Each approach has implications for understanding selection causality. If fitness is a property of individuals, then selection acts at the organism level. If it's a population parameter, selection becomes a statistical phenomenon rather than a mechanism in the classical sense.

⚙️ Mechanism or Description: Can Selection Be Both?

The third conflict concerns the very definition of mechanism. Okasha (S008) proposes distinguishing between mechanism in the narrow sense (a system of components with clear causal interactions) and mechanism in the broad sense (any regular process explaining a phenomenon).

Position Selection as mechanism? Consequence
Narrow interpretation No—selection is a description of statistical patterns Selection does not explain but reformulates observations
Broad interpretation Yes—selection is a regular causal process Selection has explanatory power at the population level
Hybrid position Yes, but with caveats—mechanism at population level, description at individual level Selection works as a mechanism only under certain conditions

🔄 Causality and Selection: Does Selection Act or Only Describe?

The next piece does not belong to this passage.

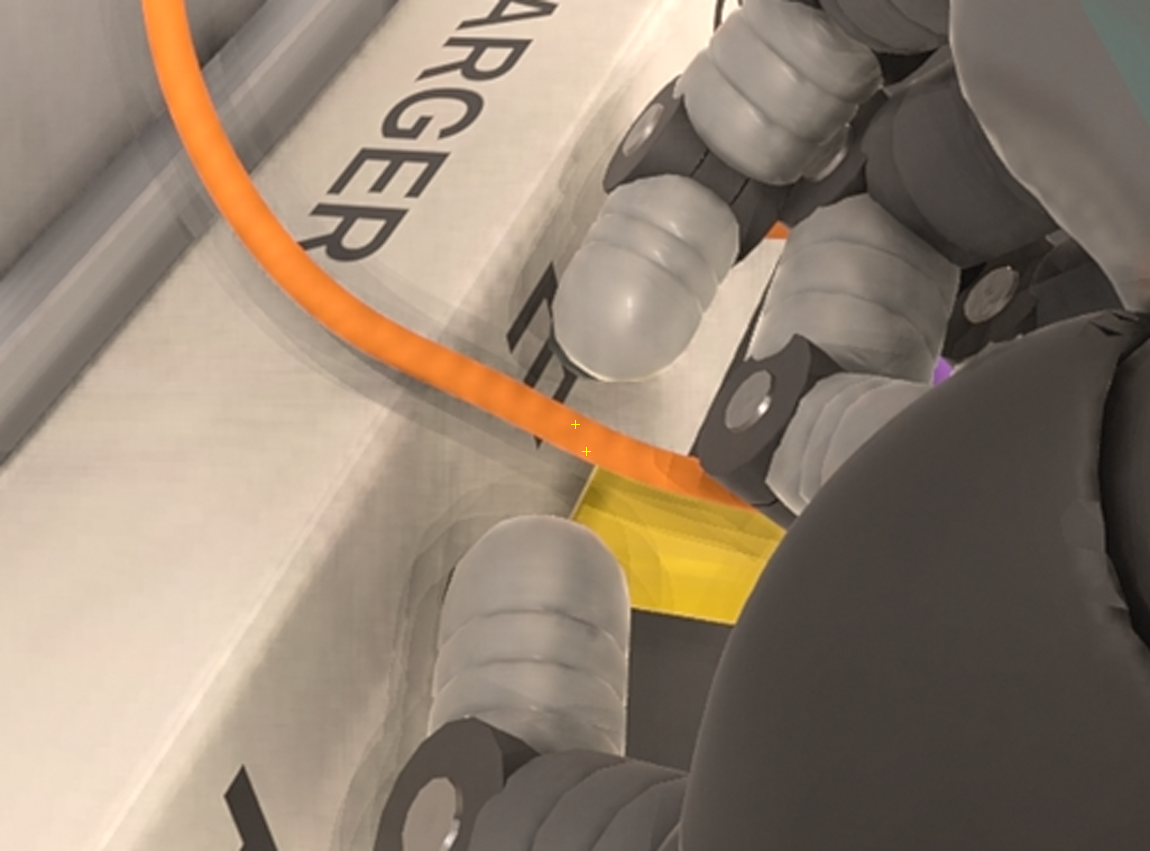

The fourth conflict concerns causality. Some authors argue that selection is not a cause but a filter: the environment selects, organisms do not choose. Selection does not act actively but passively excludes unfit variants.

Others object: selection is a causal process where differential reproduction of organisms with different traits leads to changes in allele frequencies. Without selection, populations would not change predictably.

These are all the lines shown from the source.